Josias de Souza é jornalista desde 1984. Nasceu na cidade de São Paulo, em 1961. Trabalhou por 25 anos na "Folha de S.Paulo" (repórter, diretor da Sucursal de Brasília, Secretário de Redação e articulista). É coautor do livro "A História Real" (Editora Ática, 1994), que revela bastidores da elaboração do Plano Real e da primeira eleição de Fernando Henrique Cardoso à Presidência da República. Em 2011, ganhou o Prêmio Esso de Jornalismo (Regional Sudeste) com a série de reportagens batizada de "Os Papéis Secretos do Exército".

Colunista do UOL

04/05/2022 10h36

Costuma-se dizer que as instituições estão funcionando no Brasil. Essa tese é falsa. Se funcionassem, a Câmara já teria aberto um pedido de impeachment contra Bolsonaro, que comete crimes de responsabilidade em série. O gavetão de Arthur Lira é uma das evidências da precariedade institucional.

O mandato de Daniel Silveira já teria sido passado na lâmina. O Conselho de Ética da Câmara trocou a cassação por uma suspensão do mandato por seis meses.
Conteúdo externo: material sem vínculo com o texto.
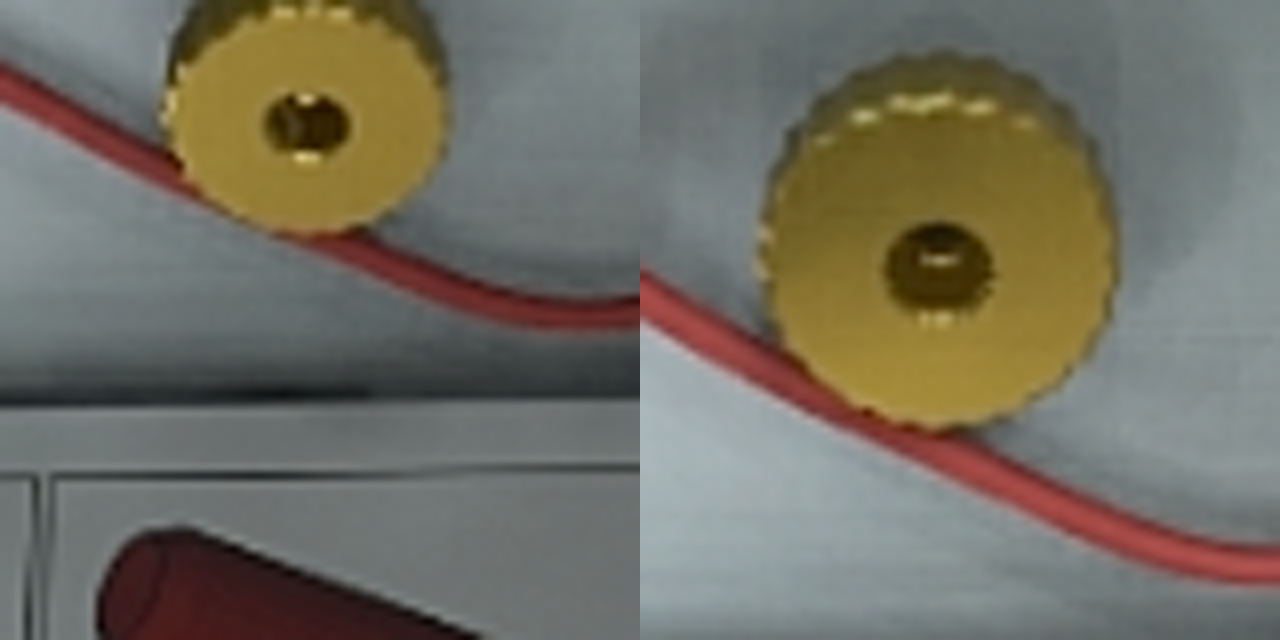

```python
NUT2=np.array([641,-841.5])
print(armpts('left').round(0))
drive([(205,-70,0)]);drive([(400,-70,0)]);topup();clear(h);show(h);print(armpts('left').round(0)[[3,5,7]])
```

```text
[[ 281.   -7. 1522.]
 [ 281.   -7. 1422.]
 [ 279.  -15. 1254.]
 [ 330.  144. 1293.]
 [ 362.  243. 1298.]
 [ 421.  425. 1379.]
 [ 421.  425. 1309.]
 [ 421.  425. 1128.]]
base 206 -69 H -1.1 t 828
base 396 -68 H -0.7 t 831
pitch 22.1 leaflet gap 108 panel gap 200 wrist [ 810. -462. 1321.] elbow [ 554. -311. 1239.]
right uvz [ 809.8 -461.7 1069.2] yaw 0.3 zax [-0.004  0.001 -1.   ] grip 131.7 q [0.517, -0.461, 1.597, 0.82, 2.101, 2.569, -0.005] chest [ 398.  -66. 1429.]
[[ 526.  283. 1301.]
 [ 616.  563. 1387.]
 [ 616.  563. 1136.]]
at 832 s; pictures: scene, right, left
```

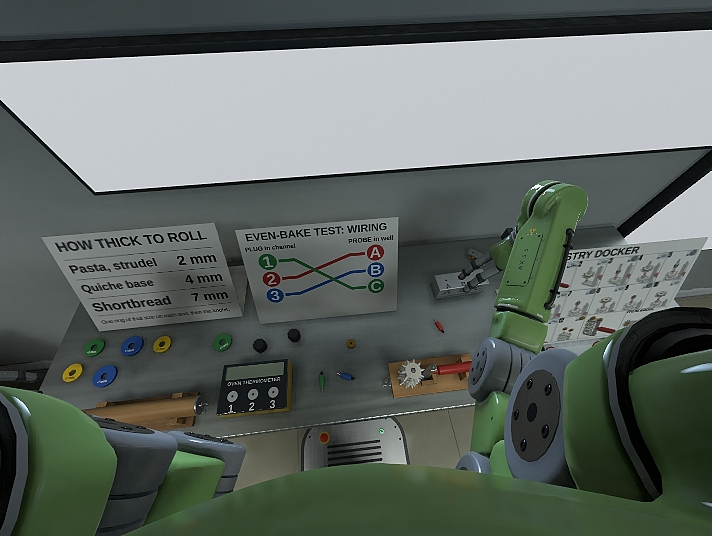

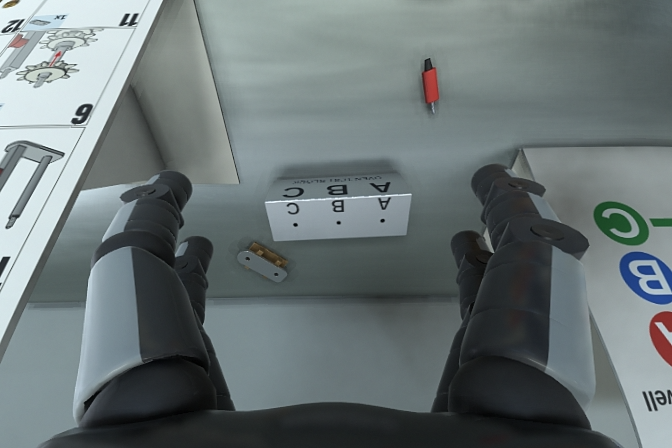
Lira segura a decisão há dez meses. O fato de a suspensão não ter chegado ao plenário a cinco meses da eleição revela que o centrão transformou a ocupação do Orçamento federal num processo de bolsonarização das instituições.

A Procuradoria-Geral da República já teria formulado meia dúzia de denúncias criminais contra um presidente se as instituições funcionassem. Bolsonaro produz provas contra si mesmo em escala industrial. Ao aprovar a recondução de Augusto Aras ao cargo de chefe do departamento de blindagem de Bolsonaro, com os votos de integrantes da CPI da Covid, o Senado ofereceu ao país mais uma evidência de que as instituições claudicam.

O Supremo Tribunal Federal não teria se convertido numa espécie de terceira Casa do Legislativo se as instituições operassem com perfeição. A essa altura, Bolsonaro já teria sido informado de que o indulto concedido a Daniel Silveira não cabe dentro das quatro linhas da Constituição. Mas a Suprema Corte negocia uma saída política.

Não fosse a disfuncionalidade das instituições, Bolsonaro já teria sido responsabilizado por transformar a usina de confusões do Planalto no único empreendimento que funciona a pleno vapor no seu governo.